XHSBH-FM
- Sabinas Hidalgo, Nuevo León; Mexico;
- Frequency: 100.9 FM
- Branding: Digital 102.9

Programming
- Format: Pop

Ownership
- Owner: Grupo Radio Alegría; (Profesionales de la Radio, S.A. de C.V.);
- Sister stations: XHESH-FM

History
- First air date: November 30, 1994 (concession)
- Call sign meaning: "Sabinas Hidalgo"

Technical information
- Licensing authority: CRT
- Class: A
- ERP: 2.6 kW
- HAAT: 100 m (330 ft)

Links
- Website: www.gruporadioalegria.mx

= XHSBH-FM =

Radio station in Sabinas Hidalgo, Nuevo León

XHSBH-FM is a radio station on 100.9 FM in Sabinas Hidalgo, Nuevo León. Mexico.
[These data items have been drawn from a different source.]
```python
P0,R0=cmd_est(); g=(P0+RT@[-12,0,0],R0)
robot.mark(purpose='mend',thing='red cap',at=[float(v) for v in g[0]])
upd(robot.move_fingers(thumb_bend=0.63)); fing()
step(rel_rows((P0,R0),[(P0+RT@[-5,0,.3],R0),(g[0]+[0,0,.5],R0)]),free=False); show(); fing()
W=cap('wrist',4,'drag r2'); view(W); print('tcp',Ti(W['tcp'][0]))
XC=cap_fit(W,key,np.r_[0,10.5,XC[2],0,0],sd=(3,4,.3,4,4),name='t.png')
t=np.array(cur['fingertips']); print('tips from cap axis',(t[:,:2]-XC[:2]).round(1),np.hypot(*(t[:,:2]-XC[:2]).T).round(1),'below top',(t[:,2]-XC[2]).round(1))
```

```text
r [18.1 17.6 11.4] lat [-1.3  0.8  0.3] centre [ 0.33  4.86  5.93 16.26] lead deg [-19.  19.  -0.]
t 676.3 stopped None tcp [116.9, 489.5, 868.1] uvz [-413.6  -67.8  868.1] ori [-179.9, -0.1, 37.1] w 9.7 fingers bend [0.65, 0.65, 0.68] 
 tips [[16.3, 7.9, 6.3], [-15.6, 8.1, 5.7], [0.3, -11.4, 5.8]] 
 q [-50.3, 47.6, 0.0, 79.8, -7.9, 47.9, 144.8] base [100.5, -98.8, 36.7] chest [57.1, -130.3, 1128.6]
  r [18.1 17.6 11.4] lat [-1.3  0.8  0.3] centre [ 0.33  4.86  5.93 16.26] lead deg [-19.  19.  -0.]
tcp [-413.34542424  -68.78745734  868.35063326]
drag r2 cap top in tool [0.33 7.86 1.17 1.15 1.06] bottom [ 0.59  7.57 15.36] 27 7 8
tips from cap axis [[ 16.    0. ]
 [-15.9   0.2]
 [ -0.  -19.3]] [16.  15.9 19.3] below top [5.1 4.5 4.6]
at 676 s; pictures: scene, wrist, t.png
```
The station is owned by Grupo Radio Alegría and is known as Digital 102.9, simulcasting sister station XHMG-FM in Monterrey.

==History==
XHSBH received its concession on November 30, 1994. The original concessionaire was Gonzalo Estrada Cruz, who founded GRA and its associated ABC newspaper.

Long known as La Sabrosita, in line with GRA's XHRK-FM 95.7 in Monterrey, the station began simulcasting pop outlet XHMG-FM 102.9 in 2020.